On the eve of what is likely to be the end of this cycle of Fed tightening (even if the Fed hikes rates 25 bps tomorrow, they will almost surely convey the impression that no more hikes are envisioned), this blog continues its coverage of the all-important money supply figures. The June M2 number was released today and it was unremarkable. Year over year M2 growth is running at about a -4% rate, while M2 has been relatively flat over the past three months. This is consistent with further declines in inflation over the next 6-9 months.
It continues to amaze me that only a handful of Fed watchers pay any attention to the M2 money supply. The vast majority of inflation-related commentary—including that of the Fed itself—lavishes attention on just about every inflation indicator and variable except the money supply. Milton Friedman must be rolling in his grave.
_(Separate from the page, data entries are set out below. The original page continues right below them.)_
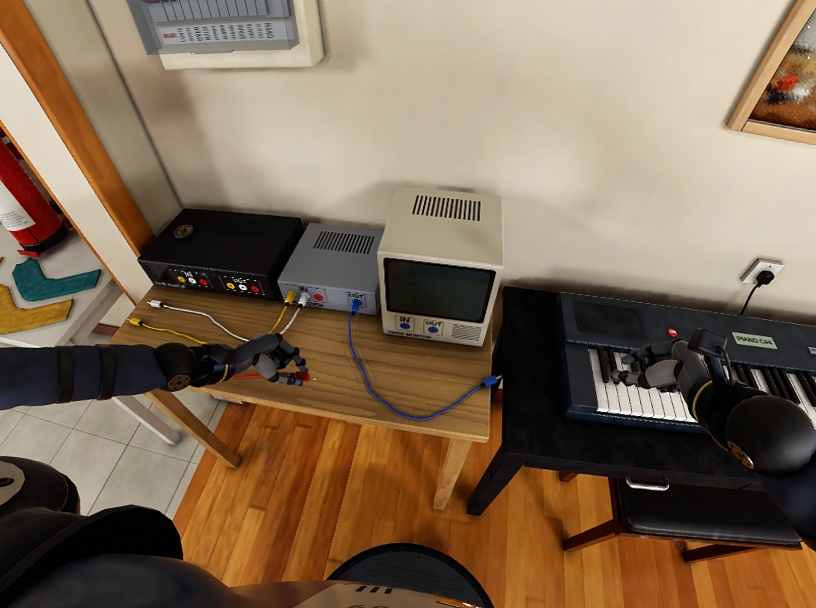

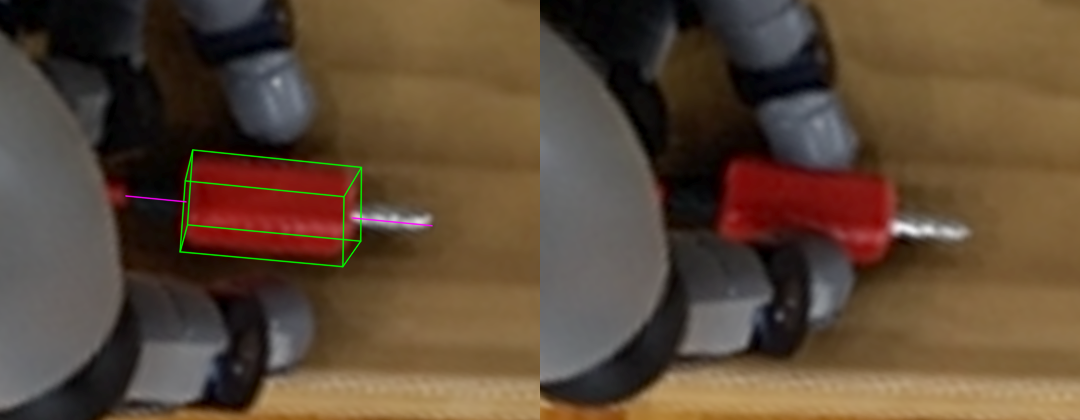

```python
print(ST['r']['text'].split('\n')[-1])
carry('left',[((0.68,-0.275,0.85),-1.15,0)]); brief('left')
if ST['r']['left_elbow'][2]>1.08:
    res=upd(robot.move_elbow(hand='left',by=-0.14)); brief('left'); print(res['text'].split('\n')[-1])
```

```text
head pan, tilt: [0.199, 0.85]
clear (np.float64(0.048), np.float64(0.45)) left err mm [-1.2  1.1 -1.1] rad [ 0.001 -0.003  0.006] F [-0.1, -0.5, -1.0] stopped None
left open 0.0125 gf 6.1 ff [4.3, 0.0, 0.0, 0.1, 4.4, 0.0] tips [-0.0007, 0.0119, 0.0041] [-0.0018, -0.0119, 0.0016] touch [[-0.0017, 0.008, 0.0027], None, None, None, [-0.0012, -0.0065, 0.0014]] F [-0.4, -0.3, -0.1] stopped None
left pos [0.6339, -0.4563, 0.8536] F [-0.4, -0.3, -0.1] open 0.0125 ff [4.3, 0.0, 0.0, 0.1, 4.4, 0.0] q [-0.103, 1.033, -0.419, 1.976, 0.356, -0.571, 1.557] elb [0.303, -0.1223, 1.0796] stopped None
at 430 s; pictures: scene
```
As he famously said, "inflation is always and everywhere a monetary phenomenon." Inflation happens when the supply of money exceeds the demand for it, and the lags between money supply and inflation are "long and variable." So when the US M2 money supply grew at a 20-30% annual rate in 2020 and early 2021, a big increase in inflation was very likely to show up in early 2022. And, not surprisingly, it did.
Chart #4 shows the Conference Board's index of consumer confidence. July's figure was reported today, and it showed a welcome increase. This supports my long-held contention that there is no reason to worry about an imminent recession. The economy is likely to continue growing for the foreseeable future, albeit at a relatively unimpressive rate of 2% or maybe a bit less.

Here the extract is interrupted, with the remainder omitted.